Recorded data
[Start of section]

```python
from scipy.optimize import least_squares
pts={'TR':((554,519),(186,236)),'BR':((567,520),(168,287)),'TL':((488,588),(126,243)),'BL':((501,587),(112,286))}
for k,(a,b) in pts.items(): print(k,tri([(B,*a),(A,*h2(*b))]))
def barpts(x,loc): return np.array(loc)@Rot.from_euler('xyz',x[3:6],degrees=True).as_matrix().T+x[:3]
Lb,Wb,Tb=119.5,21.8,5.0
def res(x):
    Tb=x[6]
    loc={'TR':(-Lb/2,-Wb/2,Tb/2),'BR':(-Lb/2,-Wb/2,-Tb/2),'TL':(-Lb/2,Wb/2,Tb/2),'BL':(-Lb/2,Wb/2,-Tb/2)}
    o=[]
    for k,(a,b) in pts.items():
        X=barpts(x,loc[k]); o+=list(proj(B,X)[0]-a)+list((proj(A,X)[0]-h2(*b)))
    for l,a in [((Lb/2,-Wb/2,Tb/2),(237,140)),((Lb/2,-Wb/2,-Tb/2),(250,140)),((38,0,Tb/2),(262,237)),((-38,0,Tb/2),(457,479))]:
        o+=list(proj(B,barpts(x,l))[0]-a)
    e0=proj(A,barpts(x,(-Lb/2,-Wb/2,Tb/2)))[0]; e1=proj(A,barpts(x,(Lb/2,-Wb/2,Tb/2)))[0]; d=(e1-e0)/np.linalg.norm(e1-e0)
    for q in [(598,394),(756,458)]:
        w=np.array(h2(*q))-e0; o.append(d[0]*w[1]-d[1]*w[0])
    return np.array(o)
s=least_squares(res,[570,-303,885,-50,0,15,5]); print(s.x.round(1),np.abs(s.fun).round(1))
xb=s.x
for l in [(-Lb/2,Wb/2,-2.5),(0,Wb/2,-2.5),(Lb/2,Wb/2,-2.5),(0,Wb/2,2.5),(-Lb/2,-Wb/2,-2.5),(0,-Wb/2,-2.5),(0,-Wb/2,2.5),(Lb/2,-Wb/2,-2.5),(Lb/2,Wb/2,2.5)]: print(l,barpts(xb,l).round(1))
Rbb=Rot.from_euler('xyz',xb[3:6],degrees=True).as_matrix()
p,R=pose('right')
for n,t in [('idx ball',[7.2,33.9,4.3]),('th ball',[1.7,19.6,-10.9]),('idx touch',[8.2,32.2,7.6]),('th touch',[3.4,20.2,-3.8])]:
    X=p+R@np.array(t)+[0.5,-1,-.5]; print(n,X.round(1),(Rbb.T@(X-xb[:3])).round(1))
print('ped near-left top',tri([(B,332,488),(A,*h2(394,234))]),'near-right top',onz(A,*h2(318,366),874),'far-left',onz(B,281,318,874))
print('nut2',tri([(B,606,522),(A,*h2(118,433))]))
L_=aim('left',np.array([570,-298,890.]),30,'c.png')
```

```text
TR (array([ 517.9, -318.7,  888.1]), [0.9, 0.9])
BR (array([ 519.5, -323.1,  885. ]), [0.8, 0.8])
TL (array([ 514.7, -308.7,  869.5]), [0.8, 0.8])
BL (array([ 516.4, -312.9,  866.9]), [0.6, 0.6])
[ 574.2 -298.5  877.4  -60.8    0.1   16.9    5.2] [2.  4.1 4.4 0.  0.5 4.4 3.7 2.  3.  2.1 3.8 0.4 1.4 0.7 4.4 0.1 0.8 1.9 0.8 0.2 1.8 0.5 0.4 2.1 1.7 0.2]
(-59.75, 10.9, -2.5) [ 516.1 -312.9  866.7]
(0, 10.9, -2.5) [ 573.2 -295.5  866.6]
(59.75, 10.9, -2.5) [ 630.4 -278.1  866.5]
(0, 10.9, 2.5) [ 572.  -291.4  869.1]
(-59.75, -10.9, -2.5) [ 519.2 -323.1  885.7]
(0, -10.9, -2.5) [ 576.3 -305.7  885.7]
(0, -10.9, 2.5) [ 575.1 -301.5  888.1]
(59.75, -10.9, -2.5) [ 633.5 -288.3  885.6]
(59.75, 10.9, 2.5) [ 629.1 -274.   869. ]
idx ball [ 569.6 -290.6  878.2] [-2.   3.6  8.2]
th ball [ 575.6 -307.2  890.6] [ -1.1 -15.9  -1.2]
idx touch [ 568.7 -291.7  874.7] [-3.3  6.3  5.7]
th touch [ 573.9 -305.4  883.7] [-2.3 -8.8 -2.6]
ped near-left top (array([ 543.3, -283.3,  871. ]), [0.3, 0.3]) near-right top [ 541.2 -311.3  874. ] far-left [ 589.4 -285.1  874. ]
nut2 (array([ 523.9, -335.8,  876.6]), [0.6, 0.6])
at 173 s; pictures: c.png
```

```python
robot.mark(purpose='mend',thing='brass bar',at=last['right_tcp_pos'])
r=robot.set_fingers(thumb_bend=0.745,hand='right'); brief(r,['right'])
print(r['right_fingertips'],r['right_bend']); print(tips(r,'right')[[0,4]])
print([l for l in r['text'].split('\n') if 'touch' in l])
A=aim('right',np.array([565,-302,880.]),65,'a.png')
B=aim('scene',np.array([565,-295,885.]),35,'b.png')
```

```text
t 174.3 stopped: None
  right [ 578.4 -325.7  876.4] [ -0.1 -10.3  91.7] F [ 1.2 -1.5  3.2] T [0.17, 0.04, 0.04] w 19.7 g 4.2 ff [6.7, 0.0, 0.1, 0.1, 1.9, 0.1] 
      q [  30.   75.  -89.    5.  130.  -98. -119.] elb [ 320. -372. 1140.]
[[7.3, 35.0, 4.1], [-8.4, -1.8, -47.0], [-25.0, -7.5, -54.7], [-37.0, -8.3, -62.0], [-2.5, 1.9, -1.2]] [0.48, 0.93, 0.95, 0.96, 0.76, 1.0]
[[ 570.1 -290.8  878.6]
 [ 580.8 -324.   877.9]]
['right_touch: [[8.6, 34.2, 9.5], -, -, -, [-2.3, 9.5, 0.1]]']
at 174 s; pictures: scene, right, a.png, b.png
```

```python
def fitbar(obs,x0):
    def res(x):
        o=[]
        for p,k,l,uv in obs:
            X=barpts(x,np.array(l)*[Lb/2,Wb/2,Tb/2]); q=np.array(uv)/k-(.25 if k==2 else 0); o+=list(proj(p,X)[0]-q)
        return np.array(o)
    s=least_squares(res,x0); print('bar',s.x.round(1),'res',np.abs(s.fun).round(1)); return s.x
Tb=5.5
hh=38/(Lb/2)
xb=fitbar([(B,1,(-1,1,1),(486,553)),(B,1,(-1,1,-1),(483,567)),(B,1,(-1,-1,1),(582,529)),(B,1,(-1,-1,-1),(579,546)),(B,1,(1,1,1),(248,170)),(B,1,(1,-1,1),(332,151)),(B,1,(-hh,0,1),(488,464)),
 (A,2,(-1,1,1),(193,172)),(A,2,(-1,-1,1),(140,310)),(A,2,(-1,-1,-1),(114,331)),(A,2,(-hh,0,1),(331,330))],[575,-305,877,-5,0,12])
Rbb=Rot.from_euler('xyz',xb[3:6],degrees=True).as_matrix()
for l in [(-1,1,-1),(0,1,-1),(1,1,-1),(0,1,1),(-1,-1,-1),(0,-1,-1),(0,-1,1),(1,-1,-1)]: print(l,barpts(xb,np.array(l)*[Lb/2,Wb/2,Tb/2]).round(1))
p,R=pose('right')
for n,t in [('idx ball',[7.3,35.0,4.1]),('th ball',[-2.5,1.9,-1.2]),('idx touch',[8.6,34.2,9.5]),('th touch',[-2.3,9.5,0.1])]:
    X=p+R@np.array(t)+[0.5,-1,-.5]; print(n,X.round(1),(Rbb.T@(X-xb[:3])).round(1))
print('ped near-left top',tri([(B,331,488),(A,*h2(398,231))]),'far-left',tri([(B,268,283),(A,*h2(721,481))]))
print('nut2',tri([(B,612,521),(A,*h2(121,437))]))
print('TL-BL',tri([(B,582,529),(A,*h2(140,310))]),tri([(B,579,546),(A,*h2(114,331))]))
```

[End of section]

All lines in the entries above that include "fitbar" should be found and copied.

def fitbar(obs,x0):
xb=fitbar([(B,1,(-1,1,1),(486,553)),(B,1,(-1,1,-1),(483,567)),(B,1,(-1,-1,1),(582,529)),(B,1,(-1,-1,-1),(579,546)),(B,1,(1,1,1),(248,170)),(B,1,(1,-1,1),(332,151)),(B,1,(-hh,0,1),(488,464)),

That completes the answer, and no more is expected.